Energías alternativas para disminuir el impacto ambiental

El nivel de consumo energético va en aumento y la tendencia es buscar fuentes energéticas que logren disminuir la contaminación y el consumo de combustibles fósiles. En Argentina, tanto la industria minera como el Estado, impulsan el desarrollo de fuentes de energía no convencionales. Por ejemplo, la provincia de San Juan ha establecido un protocolo para que los próximos informes de impacto ambiental que las empresas presenten para la licitación de nuevas explotaciones, declaren también proyectos de producción energética alternativa. Si bien aún no está definido el porcentaje de energía alternativa que deberán utilizar los proyectos mineros, es posible que la proporción se establezca en relación a la energía que prevén consumir.

En cuanto a introducir el uso de energías alternativas refiere, la minera Barrick es pionera, implementando la generación de energía eólica en Veladero, y actualmente buscando también emplear la geotermia. Para esta última, una UTE (Unión Transitoria de Empresas), con la participación de EPSE, Geotermia Andina y Barrick, permite el desarrollo de un proyecto con base en Despoblados, Iglesia, localizado a pocos kilómetros de Veladero, en el Valle del Cura.
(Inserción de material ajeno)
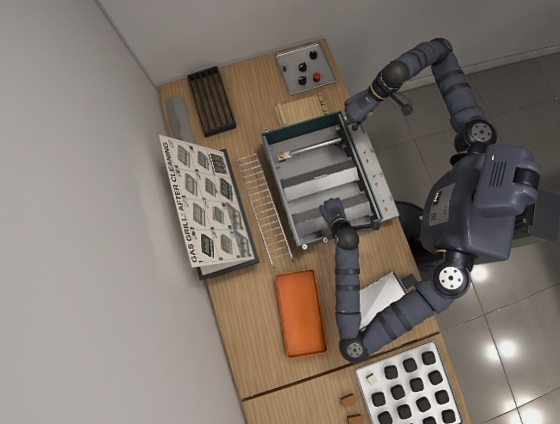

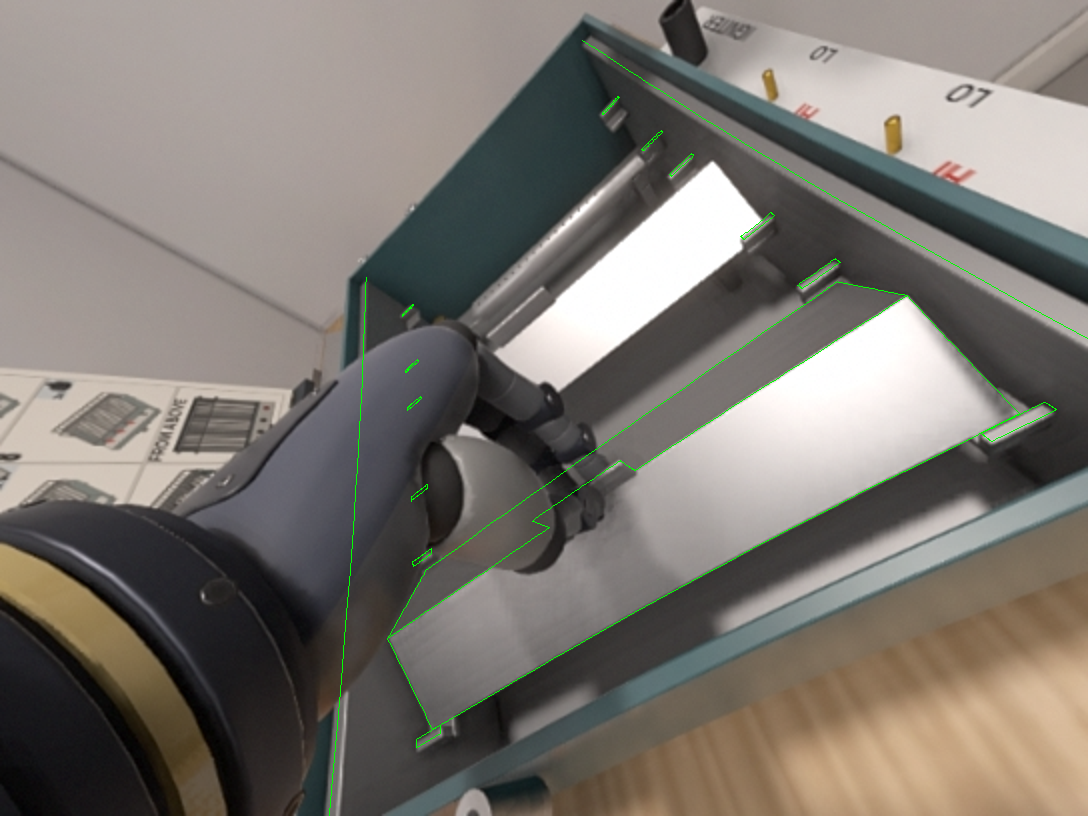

Allí se ha descubierto un centro termal que presentaría la oportunidad de generar energía (de 16 a 20 megavatios) con los vapores debajo de la superficie de la tierra. Si el potencial geotérmico resulta atractivo, el proyecto permitiría abastecer parte de la demanda potencial de energía eléctrica de Veladero y Pascua-Lama.

Actualmente, el generador eólico de Veladero, el más alto del mundo, tiene capacidad para alcanzar una potencia de 2 MW con sus aspas moviéndose entre 3 y 5 metros por segundo, y los 22 grupos generadores de 2.250 HP cada uno, logran la capacidad de producir 23 megawatts. Esta energía limpia asegura un impacto ambiental muy bajo en relación a otras fuentes de energía: 26 veces menos que un generador alimentado a carbón, 21 veces menos que uno de petróleo y 10 veces menos que uno nuclear.

En El Pachón, todas las instalaciones se autoabastecen de energía eléctrica, utilizando 8 equipos generadores ubicados en los campamentos de La Junta, Casa de Piedra, Julieta (Valle de El Pachón) y María (Valle de Carnicería), que operan en base a diesel (gasoil). Además de los equipos, las instalaciones incluyen sistemas de contención secundaria e instalación eléctrica, con interruptores, llaves térmicas y disyuntores diferenciales distribuidos acorde a los centros de consumo más importantes. Para el futuro, se está evaluando el uso de energía de biomasa, aerogeneradores y también la geotermia.

Otros países, como Chile, también están buscando una mayor generación de energías limpias. Ejemplo de ello es el parque eólico de Punta Colorada donde 10 aerogeneradores aportan 20 Mega watts de energía, y el uso de paneles solares en la mina Zaldívar, ubicada al norte del país vecino.